Royal Mail Group said on its website that “customers should expect significant disruption” and it will not be delivering letters on days when strike action is taking place.

The union said a 97.6% majority had voted to strike after having an unagreed 2% pay deal imposed on them, while UK inflation is now in double digits.

“The pay dispute is not complicated,” the CWU said in a statement.

“Our members need it, our members deserve it – the company can afford it.”

It cited the fact that the privatised Royal Mail Group announced £758 million (RM4 billion) in profits for last year.

Government probe

Strike action in the UK is taking place in sectors with large numbers of unionised workers, including previously publicly owned structures such as Royal Mail and railways.

The strikes come as the energy regulator Ofgem today announced the near doubling of a price cap on energy bills for households not on fixed-term tariffs to average £3,549 per year.

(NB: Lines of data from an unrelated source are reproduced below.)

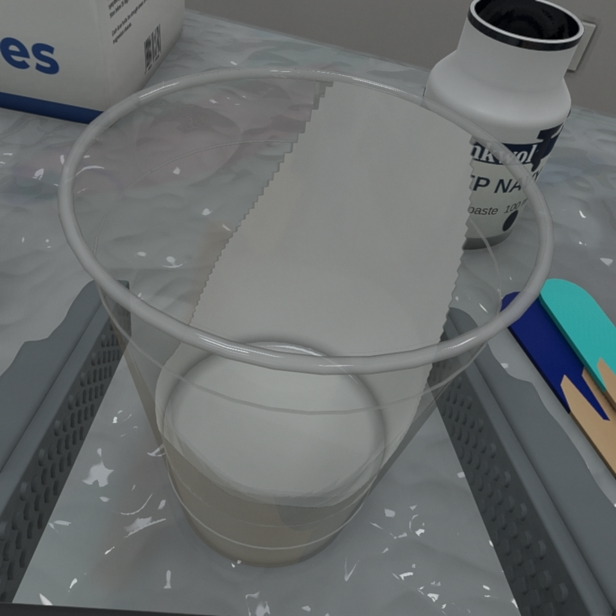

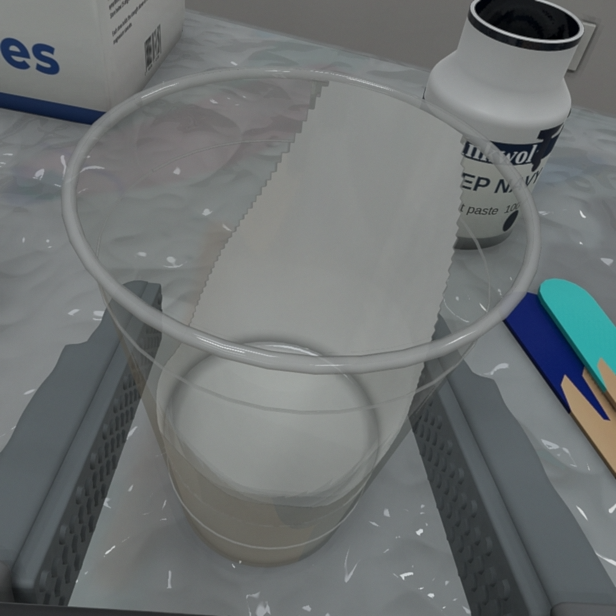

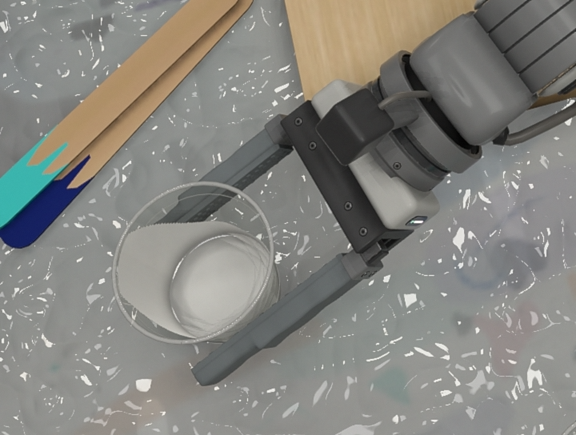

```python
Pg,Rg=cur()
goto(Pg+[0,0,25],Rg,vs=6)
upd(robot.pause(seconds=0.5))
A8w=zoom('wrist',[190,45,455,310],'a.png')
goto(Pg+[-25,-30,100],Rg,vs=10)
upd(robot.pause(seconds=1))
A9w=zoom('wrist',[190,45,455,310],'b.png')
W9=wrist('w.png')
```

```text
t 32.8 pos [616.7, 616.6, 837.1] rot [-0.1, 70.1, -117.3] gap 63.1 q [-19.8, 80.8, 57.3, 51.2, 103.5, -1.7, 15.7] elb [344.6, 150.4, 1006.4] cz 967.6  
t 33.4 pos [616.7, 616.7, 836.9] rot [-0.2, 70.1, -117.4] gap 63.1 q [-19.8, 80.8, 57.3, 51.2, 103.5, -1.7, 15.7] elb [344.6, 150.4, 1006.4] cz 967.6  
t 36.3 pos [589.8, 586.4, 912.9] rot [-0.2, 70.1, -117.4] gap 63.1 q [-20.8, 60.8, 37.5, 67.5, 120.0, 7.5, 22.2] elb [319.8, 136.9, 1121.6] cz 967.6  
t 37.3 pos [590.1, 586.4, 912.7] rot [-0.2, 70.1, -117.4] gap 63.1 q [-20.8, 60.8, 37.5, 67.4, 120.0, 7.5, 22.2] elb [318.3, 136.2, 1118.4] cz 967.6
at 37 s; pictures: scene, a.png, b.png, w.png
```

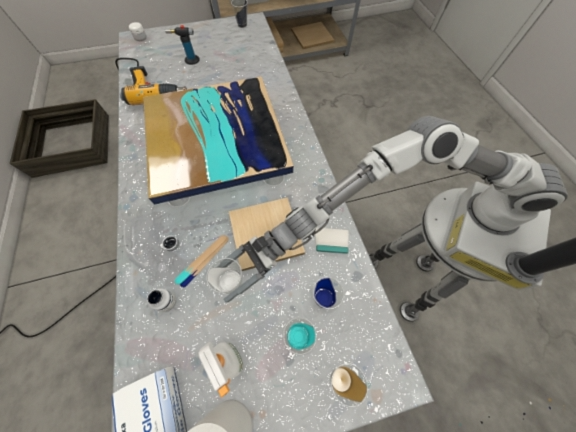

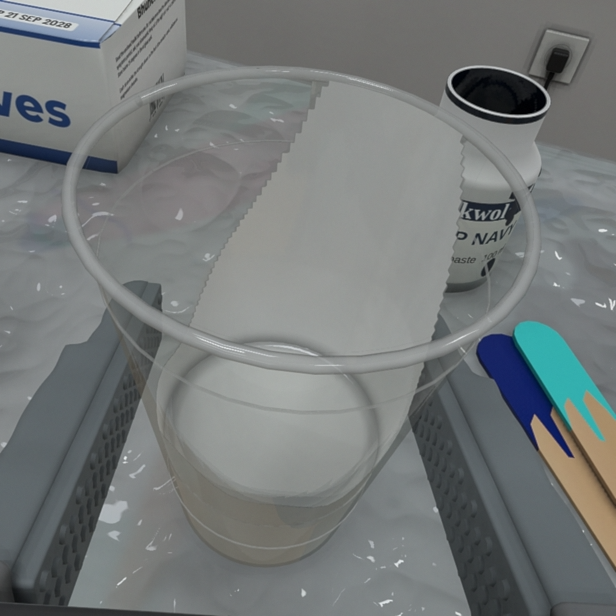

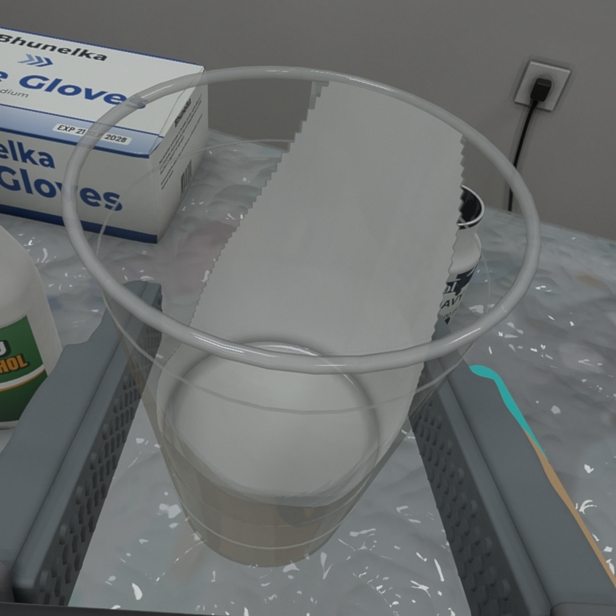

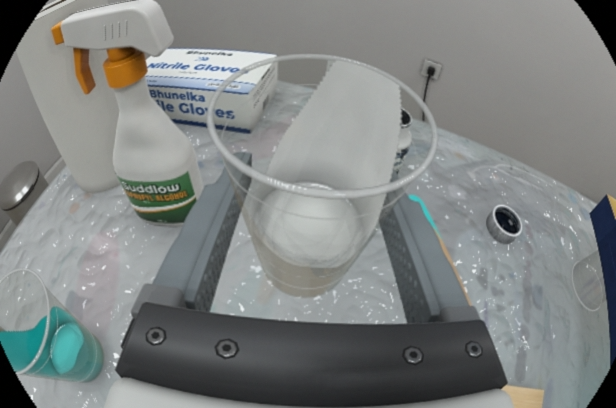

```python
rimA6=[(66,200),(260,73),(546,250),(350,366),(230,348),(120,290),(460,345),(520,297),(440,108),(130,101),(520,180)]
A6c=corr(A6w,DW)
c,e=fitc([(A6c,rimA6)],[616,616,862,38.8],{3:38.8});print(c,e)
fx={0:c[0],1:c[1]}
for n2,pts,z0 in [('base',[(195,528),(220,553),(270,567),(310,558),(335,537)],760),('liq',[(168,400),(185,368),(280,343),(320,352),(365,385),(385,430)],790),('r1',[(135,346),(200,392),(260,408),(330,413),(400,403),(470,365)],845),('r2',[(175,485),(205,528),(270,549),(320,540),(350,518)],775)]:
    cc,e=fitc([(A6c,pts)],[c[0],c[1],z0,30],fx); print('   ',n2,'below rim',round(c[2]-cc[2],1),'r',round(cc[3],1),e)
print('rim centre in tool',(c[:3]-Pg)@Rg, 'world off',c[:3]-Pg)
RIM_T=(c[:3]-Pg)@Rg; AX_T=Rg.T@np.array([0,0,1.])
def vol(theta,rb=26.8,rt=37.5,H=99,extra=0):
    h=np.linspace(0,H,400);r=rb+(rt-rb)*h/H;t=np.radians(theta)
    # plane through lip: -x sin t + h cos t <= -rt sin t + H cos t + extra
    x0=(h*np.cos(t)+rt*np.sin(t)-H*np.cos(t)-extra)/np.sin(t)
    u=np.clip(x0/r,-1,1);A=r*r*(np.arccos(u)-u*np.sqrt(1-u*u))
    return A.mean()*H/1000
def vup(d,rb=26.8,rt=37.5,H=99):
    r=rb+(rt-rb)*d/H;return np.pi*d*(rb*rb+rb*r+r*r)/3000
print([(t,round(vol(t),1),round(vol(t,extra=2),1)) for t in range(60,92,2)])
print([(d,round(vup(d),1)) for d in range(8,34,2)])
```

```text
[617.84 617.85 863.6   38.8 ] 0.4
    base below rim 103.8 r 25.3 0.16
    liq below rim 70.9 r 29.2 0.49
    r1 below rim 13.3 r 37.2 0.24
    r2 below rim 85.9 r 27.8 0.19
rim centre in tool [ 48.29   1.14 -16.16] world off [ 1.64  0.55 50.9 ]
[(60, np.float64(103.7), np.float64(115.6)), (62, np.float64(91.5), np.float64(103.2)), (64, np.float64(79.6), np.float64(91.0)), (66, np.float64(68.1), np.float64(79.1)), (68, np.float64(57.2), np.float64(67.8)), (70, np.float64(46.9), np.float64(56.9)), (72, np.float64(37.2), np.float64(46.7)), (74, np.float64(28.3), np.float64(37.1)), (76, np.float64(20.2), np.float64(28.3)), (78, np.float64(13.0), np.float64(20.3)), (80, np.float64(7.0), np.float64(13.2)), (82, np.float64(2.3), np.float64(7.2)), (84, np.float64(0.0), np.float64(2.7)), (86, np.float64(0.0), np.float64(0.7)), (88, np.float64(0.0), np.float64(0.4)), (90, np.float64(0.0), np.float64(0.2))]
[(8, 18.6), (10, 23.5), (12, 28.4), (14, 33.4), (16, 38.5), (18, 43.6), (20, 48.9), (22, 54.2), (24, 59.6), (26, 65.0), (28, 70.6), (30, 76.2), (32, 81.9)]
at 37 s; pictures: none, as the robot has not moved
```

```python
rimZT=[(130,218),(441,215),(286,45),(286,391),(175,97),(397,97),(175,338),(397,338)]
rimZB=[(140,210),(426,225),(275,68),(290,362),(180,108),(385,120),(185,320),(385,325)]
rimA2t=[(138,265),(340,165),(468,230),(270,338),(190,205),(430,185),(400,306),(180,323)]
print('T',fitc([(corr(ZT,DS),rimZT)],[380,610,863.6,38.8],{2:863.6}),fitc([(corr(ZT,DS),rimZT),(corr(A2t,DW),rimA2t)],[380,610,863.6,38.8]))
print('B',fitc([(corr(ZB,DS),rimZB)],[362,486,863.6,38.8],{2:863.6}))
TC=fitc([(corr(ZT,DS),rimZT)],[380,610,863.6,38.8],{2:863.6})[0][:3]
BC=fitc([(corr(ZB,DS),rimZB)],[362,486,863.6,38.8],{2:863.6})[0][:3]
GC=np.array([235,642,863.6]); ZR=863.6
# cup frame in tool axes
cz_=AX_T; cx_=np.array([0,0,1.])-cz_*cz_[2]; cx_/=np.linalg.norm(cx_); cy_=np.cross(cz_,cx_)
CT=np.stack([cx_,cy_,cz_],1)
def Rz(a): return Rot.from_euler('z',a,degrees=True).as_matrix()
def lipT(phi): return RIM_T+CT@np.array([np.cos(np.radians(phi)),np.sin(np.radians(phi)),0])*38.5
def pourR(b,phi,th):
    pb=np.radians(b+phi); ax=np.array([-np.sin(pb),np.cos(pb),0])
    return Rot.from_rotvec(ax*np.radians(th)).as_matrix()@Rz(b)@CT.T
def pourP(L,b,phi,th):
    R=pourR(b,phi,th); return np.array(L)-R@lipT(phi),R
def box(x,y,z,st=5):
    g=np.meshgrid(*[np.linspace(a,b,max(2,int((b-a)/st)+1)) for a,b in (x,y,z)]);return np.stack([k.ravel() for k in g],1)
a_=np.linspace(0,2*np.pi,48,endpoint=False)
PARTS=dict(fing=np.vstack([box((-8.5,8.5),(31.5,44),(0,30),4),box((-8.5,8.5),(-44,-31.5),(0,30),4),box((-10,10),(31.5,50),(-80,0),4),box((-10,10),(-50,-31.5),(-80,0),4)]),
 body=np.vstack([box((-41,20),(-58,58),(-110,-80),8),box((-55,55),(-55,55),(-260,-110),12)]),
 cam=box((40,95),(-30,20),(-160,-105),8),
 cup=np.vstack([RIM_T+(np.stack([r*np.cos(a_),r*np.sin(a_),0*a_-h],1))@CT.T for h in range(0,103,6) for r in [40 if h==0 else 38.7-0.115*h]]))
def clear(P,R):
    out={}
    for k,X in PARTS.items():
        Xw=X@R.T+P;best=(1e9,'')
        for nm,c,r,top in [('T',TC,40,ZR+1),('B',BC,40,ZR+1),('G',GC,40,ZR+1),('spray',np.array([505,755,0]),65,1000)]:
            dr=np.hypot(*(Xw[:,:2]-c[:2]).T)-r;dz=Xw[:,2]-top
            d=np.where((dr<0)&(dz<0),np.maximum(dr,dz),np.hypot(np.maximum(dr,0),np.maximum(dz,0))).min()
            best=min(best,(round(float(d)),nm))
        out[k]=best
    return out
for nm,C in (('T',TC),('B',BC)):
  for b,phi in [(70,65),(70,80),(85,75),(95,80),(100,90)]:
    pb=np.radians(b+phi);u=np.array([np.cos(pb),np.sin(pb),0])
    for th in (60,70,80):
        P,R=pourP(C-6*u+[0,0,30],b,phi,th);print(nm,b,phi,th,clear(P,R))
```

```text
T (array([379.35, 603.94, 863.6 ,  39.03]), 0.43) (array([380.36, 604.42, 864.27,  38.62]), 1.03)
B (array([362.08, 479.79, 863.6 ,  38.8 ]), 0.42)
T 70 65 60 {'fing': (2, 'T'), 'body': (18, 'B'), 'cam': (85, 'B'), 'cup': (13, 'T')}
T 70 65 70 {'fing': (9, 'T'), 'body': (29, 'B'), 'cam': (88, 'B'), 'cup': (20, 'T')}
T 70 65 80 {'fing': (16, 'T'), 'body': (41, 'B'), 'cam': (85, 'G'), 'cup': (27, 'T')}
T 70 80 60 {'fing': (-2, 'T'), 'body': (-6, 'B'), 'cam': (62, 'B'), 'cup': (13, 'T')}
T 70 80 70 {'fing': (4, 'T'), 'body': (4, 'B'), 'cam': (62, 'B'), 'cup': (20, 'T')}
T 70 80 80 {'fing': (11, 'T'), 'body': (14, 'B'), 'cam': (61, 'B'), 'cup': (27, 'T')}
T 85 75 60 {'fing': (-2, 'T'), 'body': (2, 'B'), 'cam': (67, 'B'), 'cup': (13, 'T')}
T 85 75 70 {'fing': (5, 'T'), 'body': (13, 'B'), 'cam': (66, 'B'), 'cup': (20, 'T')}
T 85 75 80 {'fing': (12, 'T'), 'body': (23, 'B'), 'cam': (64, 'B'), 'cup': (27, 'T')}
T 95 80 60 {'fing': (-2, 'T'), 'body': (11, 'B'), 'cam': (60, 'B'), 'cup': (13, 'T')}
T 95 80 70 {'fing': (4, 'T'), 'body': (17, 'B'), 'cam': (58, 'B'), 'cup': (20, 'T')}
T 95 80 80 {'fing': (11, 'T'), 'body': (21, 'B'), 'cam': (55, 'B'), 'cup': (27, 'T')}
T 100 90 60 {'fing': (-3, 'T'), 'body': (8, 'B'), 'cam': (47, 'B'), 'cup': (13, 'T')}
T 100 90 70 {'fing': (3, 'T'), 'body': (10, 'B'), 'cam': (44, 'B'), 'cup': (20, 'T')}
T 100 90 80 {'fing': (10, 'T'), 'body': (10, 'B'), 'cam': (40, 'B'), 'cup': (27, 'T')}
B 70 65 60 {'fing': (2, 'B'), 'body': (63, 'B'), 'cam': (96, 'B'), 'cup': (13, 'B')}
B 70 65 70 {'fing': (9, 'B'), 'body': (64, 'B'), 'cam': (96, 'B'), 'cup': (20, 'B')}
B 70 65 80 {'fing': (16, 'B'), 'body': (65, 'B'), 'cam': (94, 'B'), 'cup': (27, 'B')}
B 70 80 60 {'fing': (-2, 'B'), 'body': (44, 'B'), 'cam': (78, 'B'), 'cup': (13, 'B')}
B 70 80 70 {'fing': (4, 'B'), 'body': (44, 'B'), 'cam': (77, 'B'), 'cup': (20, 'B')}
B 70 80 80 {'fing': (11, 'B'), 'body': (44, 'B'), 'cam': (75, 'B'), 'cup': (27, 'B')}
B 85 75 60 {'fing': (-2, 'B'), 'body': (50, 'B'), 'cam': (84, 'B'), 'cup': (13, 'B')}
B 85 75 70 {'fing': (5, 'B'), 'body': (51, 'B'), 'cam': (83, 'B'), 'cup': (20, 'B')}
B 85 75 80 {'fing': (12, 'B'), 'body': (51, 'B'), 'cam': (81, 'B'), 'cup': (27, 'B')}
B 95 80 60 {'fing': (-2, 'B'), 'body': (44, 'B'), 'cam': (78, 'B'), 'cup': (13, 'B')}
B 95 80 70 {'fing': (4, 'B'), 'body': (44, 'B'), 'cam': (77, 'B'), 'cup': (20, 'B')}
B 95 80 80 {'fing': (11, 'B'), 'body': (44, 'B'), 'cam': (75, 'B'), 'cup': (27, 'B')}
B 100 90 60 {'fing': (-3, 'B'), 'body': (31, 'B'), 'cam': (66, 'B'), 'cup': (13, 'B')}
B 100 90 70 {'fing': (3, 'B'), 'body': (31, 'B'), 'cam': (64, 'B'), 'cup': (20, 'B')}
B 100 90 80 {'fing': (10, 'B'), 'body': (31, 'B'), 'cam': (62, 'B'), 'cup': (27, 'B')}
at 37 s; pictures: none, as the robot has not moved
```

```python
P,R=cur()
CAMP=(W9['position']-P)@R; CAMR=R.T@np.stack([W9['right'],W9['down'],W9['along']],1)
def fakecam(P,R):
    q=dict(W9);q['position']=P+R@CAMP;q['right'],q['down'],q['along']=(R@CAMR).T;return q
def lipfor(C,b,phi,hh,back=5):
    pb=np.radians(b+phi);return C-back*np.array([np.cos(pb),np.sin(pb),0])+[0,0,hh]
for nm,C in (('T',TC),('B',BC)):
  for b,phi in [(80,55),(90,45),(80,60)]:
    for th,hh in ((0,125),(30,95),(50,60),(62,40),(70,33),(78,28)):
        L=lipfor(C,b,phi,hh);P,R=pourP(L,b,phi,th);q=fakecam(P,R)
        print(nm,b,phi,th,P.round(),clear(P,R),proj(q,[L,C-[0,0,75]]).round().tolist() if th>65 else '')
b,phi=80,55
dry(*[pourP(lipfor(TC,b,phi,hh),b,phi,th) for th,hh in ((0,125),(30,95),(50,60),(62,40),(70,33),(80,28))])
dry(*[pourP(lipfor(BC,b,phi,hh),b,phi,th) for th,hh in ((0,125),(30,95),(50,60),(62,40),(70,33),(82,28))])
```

Meanwhile, the UK government has warned Royal Mail that it will probe a plan by Czech billionaire Daniel Kretinsky to increase his stake in the firm to more than 25% under new national security powers.

In a statement yesterday to the London Stock Exchange, the company said Business Secretary Kwasi Kwarteng “reasonably suspects” that Kretinsky’s Vesa Equity might up its holding and that doing so would trigger a National Security Investment Act investigation.

The act, which came into force this year, enables the government to probe deals that “may give rise to a risk to national security”.

Kretinsky, a Czech energy billionaire, has stakes in Sainsbury’s, Foot Locker and Macy’s.

Kertinsky, who built one of Europe’s biggest energy groups, last year completed a deal to buy 27% of English football club West Ham, and holds stakes in supermarket chain Sainsbury’s and French newspaper Le Monde.

“Royal Mail will fully cooperate with this review and a further announcement will be made as and when appropriate,” it said. – AFP, August 26, 2022.